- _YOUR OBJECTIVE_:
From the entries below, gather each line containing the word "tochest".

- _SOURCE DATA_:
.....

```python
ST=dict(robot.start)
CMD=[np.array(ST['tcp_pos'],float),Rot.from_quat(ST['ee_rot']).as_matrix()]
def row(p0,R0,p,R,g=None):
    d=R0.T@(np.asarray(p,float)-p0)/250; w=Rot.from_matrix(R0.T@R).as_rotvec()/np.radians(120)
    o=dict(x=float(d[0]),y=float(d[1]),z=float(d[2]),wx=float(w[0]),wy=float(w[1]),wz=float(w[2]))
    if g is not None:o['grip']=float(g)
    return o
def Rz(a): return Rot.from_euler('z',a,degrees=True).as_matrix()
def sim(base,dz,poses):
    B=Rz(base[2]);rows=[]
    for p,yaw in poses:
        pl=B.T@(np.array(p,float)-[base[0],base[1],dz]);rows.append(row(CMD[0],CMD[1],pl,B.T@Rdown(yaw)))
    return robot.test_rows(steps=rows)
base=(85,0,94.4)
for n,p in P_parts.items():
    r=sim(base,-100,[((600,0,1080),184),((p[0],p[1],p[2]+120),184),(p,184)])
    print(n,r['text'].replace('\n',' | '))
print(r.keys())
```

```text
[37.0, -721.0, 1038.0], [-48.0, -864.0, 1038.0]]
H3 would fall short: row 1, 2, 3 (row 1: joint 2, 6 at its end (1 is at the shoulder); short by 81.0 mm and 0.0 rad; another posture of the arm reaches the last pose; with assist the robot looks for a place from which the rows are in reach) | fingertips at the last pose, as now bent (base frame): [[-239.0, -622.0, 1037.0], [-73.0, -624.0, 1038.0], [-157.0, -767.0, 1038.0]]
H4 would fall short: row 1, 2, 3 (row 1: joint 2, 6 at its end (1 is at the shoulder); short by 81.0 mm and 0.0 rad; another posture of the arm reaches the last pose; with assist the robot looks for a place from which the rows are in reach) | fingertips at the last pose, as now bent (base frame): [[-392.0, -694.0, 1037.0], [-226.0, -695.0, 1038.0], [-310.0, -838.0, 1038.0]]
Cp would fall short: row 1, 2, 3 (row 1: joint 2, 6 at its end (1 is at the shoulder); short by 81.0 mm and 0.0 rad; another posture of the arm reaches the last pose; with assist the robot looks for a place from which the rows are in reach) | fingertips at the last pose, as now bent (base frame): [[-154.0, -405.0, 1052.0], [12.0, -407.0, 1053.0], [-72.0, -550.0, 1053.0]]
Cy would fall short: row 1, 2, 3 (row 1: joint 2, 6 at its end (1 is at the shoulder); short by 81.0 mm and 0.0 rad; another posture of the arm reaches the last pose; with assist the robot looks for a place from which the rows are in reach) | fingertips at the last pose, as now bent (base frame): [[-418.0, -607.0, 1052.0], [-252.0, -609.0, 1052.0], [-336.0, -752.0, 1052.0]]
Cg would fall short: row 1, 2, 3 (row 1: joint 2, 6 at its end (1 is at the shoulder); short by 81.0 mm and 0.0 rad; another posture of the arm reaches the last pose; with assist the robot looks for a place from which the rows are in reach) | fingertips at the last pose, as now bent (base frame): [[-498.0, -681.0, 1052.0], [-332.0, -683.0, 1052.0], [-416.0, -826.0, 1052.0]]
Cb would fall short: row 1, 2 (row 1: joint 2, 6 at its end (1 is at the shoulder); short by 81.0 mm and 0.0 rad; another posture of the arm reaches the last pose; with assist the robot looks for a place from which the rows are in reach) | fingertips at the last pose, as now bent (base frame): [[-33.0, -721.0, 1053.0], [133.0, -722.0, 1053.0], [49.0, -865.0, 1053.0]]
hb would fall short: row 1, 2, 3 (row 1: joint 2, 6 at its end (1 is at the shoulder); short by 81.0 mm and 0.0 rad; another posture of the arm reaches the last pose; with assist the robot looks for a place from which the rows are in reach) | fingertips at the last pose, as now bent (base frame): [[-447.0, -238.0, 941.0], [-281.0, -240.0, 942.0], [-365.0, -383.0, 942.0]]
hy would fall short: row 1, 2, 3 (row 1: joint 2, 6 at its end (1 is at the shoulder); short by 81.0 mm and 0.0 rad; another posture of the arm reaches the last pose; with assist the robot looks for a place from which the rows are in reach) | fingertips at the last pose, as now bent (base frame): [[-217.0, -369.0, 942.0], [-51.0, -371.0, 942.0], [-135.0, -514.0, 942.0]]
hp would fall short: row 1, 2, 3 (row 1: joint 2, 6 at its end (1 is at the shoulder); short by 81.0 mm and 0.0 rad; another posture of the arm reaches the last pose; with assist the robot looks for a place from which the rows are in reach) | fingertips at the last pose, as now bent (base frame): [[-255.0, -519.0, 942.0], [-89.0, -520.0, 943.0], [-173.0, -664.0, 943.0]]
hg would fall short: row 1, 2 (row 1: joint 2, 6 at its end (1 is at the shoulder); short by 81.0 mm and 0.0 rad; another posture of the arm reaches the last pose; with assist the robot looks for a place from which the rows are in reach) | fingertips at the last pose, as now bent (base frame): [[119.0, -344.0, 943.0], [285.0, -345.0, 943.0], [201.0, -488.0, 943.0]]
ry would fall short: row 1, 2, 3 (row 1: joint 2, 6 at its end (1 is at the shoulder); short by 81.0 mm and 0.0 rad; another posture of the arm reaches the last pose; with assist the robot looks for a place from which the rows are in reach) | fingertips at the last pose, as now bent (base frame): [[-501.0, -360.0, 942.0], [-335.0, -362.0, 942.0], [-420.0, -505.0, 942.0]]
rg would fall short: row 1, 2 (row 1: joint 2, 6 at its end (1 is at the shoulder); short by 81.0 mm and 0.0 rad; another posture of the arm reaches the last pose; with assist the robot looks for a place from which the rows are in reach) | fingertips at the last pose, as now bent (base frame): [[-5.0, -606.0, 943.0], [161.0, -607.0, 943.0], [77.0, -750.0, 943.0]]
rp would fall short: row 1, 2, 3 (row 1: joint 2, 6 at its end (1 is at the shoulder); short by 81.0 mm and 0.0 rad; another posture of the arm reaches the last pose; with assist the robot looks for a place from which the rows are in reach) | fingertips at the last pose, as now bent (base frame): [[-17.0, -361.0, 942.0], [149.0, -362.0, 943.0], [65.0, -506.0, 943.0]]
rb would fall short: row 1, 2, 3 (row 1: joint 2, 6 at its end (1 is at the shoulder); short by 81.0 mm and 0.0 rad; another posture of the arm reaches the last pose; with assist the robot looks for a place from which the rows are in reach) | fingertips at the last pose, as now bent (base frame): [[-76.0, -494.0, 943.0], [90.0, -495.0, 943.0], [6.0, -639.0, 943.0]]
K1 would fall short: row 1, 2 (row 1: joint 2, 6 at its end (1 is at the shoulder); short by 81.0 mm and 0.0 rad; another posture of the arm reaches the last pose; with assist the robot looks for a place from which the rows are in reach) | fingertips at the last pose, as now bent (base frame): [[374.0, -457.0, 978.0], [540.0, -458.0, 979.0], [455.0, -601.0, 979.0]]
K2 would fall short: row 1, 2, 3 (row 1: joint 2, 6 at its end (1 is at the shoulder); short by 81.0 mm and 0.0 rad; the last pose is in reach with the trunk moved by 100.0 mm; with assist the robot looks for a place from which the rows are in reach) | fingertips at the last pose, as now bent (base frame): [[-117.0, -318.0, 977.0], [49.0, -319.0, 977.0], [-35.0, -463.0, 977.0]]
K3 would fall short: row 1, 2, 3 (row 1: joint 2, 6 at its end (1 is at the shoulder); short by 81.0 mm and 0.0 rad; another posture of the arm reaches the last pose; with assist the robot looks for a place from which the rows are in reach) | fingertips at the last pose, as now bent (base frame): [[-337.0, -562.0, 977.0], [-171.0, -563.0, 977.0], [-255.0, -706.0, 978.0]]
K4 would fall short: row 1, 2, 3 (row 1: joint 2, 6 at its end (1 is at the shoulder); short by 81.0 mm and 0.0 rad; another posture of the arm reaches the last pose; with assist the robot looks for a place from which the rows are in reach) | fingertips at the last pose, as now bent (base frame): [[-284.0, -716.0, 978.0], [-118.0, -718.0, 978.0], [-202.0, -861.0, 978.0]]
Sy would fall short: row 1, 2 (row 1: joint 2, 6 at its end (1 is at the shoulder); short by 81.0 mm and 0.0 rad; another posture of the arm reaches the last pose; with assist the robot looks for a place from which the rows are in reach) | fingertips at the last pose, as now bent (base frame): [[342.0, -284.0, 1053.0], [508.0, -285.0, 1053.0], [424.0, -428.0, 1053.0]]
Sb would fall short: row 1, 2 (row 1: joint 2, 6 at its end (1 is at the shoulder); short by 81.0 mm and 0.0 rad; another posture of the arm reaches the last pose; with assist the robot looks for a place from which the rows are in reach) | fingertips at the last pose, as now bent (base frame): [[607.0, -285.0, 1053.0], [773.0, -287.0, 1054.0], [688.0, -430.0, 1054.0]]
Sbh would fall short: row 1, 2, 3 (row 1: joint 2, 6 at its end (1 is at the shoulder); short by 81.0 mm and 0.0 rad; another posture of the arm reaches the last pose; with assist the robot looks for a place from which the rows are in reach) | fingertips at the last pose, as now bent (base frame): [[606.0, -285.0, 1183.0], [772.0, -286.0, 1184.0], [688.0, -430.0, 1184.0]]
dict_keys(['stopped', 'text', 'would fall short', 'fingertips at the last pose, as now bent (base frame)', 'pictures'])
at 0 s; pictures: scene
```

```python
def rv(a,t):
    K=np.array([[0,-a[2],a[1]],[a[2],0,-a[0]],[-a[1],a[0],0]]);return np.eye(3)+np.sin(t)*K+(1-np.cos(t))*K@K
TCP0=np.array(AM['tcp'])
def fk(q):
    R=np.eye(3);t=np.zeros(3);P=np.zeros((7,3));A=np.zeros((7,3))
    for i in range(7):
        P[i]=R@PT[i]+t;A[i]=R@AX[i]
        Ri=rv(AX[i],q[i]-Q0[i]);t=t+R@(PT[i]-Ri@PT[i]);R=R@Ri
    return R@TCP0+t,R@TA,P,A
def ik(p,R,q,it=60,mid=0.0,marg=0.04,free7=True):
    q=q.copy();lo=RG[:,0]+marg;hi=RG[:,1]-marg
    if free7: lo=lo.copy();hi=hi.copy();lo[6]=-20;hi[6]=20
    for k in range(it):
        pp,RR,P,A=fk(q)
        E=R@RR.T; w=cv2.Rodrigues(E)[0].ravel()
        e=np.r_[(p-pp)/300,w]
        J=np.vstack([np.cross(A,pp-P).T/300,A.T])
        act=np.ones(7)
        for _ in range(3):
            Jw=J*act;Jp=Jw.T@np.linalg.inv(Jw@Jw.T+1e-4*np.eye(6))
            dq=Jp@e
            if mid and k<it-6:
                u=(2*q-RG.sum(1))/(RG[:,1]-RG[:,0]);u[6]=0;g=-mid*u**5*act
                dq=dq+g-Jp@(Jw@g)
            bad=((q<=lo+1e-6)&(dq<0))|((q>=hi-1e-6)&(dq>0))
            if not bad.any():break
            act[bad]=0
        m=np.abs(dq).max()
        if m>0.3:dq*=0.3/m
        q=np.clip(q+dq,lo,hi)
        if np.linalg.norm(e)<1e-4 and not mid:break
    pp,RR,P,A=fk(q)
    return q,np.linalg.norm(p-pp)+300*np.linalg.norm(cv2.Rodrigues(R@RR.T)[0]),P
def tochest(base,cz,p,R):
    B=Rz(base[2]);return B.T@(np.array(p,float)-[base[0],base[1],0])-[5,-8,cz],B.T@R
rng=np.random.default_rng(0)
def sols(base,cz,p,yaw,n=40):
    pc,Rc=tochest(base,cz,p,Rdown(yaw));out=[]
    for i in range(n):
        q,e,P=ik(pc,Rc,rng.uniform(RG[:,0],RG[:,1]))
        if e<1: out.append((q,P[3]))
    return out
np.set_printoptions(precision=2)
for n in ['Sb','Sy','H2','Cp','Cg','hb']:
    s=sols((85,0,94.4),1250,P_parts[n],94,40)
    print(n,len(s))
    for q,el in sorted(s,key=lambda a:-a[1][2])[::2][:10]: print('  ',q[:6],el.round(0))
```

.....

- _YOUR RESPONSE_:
def tochest(base,cz,p,R):
    pc,Rc=tochest(base,cz,p,Rdown(yaw));out=[]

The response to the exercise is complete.